"What?"
"Weren't you even listening?" he cried.
"Yes, indeed, but----"
"Julia," he said desperately, "let's go out on the porch. I want to explain just the way I feel. Let's go out on the porch, Julia. If we stay here, somebody's just bound to interrupt us any minute before I can explain the way I----"
But the prophecy was fulfilled even before it was concluded. A group of loudly chattering girls and their escorts of the moment bore down upon Julia, and shattered the tête-à-tête. Dislodged from Julia's side by a large and eager girl, whom he had hated ever since she was six years old and he five, Noble found himself staggering in a kind of suburb; for the large girl's disregard of him, as she shouldered in, was actually physical, and too powerful for him to resist. She wished to put her coarse arm round Julia's waist, it appeared, and the whole group burbled and clamoured: the party was perfictly glorious; so was the waxed floor; so was Julia, my dear, so was the music, the weather, and the din they made!
Noble felt that his rights were being outraged. Until the next dance began, every moment of her time was legally his--yet all he could even see of her was the top of her head. And the minutes were flying.
He stood on tiptoe, thrust his head forward over the large girl's odious shoulder, and shouted: "Julia! Let's go out on the porch!"

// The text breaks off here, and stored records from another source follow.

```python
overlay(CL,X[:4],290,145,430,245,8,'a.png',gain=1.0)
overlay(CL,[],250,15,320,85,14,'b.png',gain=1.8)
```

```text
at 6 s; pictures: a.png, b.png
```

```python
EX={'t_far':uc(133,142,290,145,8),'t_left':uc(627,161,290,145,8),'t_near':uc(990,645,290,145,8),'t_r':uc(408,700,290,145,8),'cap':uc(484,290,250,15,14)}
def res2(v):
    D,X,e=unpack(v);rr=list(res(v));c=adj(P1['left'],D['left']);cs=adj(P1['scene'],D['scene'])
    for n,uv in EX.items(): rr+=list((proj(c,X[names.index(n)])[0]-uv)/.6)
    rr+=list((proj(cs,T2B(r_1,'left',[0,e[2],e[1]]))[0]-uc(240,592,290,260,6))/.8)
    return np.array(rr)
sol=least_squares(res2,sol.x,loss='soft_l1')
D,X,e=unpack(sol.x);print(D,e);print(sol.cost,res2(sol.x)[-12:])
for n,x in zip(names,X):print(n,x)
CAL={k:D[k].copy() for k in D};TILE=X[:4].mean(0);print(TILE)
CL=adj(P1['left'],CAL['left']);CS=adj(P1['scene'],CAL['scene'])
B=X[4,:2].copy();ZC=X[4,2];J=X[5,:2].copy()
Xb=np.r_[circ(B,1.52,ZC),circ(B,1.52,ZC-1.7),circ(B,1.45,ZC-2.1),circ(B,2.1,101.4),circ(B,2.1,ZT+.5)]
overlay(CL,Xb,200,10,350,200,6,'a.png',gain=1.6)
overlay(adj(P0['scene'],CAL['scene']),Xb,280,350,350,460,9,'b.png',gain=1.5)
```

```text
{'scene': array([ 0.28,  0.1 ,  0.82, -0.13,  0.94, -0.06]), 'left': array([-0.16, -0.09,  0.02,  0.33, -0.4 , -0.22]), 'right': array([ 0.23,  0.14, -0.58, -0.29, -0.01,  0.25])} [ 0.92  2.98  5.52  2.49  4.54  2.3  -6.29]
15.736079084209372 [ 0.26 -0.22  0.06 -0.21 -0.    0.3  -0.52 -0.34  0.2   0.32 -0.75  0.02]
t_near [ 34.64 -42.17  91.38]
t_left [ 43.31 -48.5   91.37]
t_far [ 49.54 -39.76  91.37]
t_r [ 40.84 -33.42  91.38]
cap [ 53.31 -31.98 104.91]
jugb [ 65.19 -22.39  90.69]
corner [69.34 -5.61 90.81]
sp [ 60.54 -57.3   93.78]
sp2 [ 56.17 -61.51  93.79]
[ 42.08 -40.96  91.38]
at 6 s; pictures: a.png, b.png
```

No one seemed to hear him.
"Julia----"
Boom! Rackety-Boom! The drummer walloped his drums; a saxophone squawked, and fiddles squealed. Hereupon appeared a tall authoritative man, at least thirty-two years old, and all swelled up with himself, as interpreted by Noble and several other friends of Julia's--though this, according to quite a number of people (all feminine) was only another way of saying that he was a person of commanding presence. He wore a fully developed moustache, an easy smile, clothes offensively knowing; and his hair began to show that scarcity which Julia felt gave him distinction--a curious theory, but natural to her age. What really did give this Clairdyce some air of distinction, however, was the calmness with which he walked through the group that had dislodged Noble Dill, and the assurance with which he put his arm about Julia and swept her away in the dance.
Noble was left alone in the middle of the floor, but not for long. Couples charged him, and he betook himself to the wall. The party, for him, was already ruined.